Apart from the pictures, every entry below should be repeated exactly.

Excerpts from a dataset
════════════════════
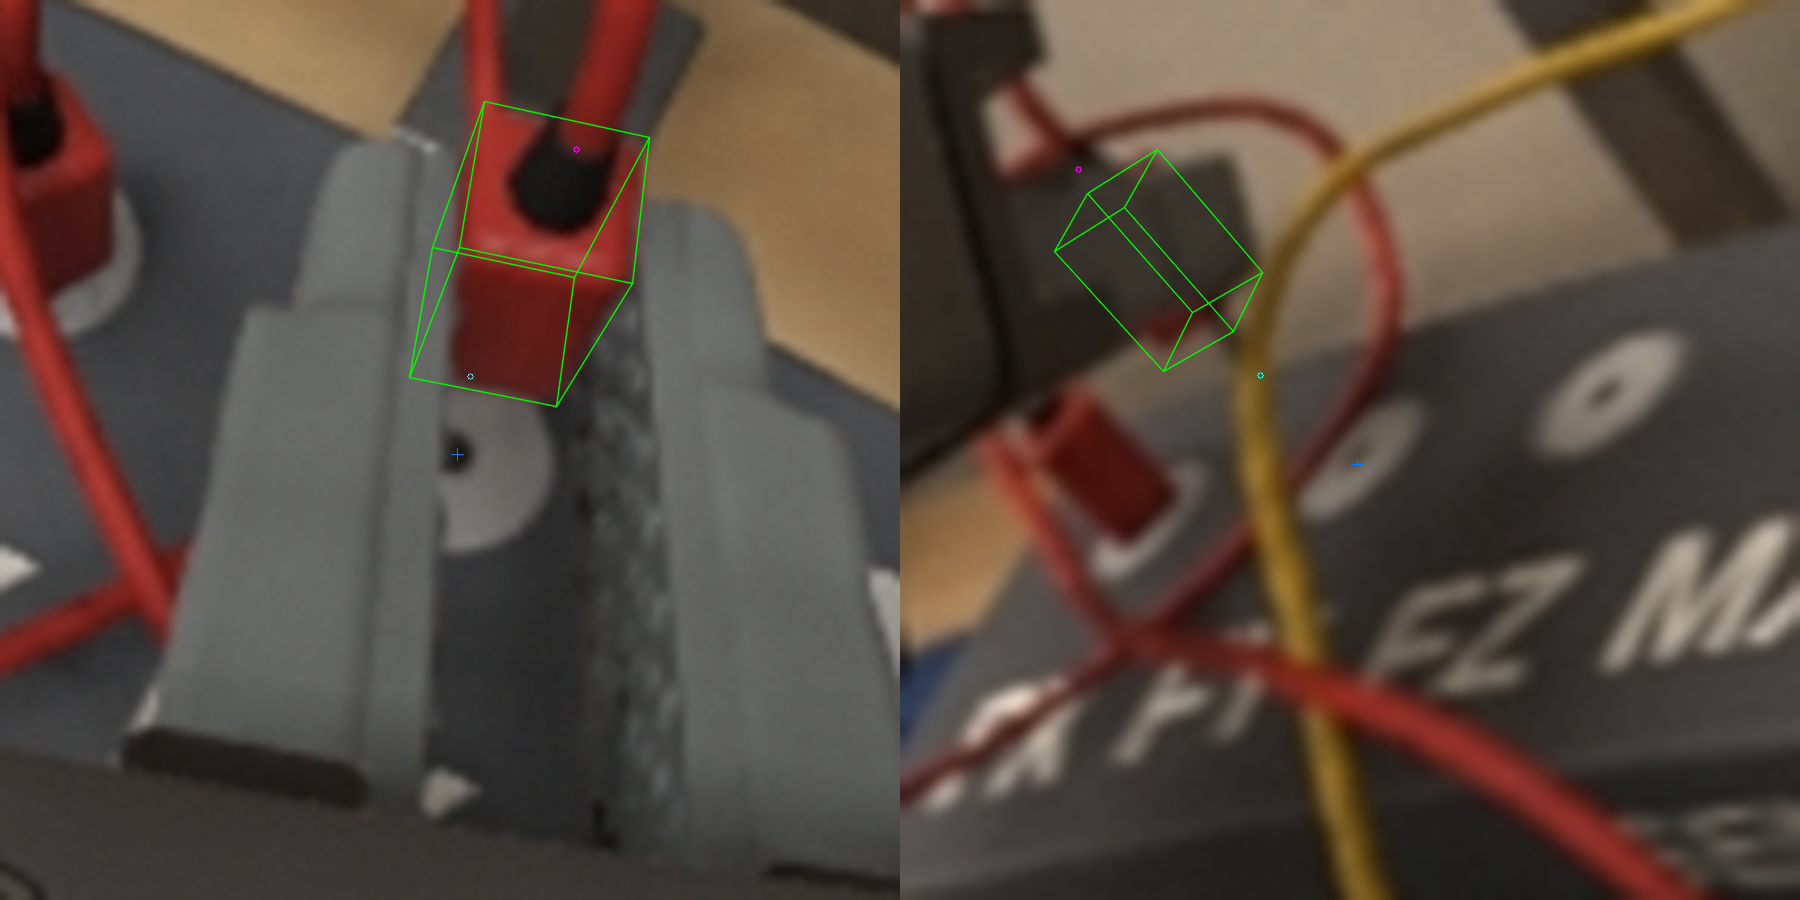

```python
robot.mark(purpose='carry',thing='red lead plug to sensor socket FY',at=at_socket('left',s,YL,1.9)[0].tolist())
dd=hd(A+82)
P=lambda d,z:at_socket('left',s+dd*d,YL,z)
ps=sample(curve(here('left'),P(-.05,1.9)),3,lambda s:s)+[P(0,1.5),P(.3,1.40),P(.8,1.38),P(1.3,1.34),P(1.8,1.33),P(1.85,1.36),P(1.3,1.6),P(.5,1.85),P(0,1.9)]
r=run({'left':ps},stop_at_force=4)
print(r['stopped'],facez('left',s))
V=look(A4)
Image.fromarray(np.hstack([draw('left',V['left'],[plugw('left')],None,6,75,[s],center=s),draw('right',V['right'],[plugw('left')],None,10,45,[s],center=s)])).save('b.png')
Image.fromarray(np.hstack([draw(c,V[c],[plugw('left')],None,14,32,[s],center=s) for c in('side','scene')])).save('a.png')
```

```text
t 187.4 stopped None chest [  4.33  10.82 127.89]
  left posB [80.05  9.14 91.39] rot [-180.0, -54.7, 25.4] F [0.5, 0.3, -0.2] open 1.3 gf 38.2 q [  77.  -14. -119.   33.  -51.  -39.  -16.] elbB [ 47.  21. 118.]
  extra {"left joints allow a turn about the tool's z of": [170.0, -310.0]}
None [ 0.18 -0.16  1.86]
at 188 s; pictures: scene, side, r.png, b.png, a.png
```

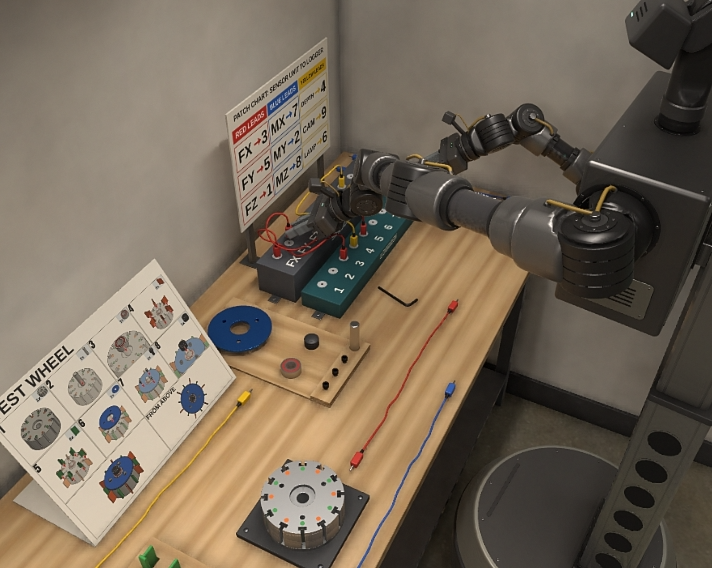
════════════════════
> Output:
```python
robot.mark(purpose='carry',thing='red lead plug to sensor socket FY',at=at_socket('left',s,YL,1.9)[0].tolist())
dd=hd(A+82)
P=lambda d,z:at_socket('left',s+dd*d,YL,z)
ps=sample(curve(here('left'),P(-.05,1.9)),3,lambda s:s)+[P(0,1.5),P(.3,1.40),P(.8,1.38),P(1.3,1.34),P(1.8,1.33),P(1.85,1.36),P(1.3,1.6),P(.5,1.85),P(0,1.9)]
r=run({'left':ps},stop_at_force=4)
print(r['stopped'],facez('left',s))
V=look(A4)
Image.fromarray(np.hstack([draw('left',V['left'],[plugw('left')],None,6,75,[s],center=s),draw('right',V['right'],[plugw('left')],None,10,45,[s],center=s)])).save('b.png')
Image.fromarray(np.hstack([draw(c,V[c],[plugw('left')],None,14,32,[s],center=s) for c in('side','scene')])).save('a.png')
```

```text
t 187.4 stopped None chest [  4.33  10.82 127.89]
  left posB [80.05  9.14 91.39] rot [-180.0, -54.7, 25.4] F [0.5, 0.3, -0.2] open 1.3 gf 38.2 q [  77.  -14. -119.   33.  -51.  -39.  -16.] elbB [ 47.  21. 118.]
  extra {"left joints allow a turn about the tool's z of": [170.0, -310.0]}
None [ 0.18 -0.16  1.86]
at 188 s; pictures: scene, side, r.png, b.png, a.png
```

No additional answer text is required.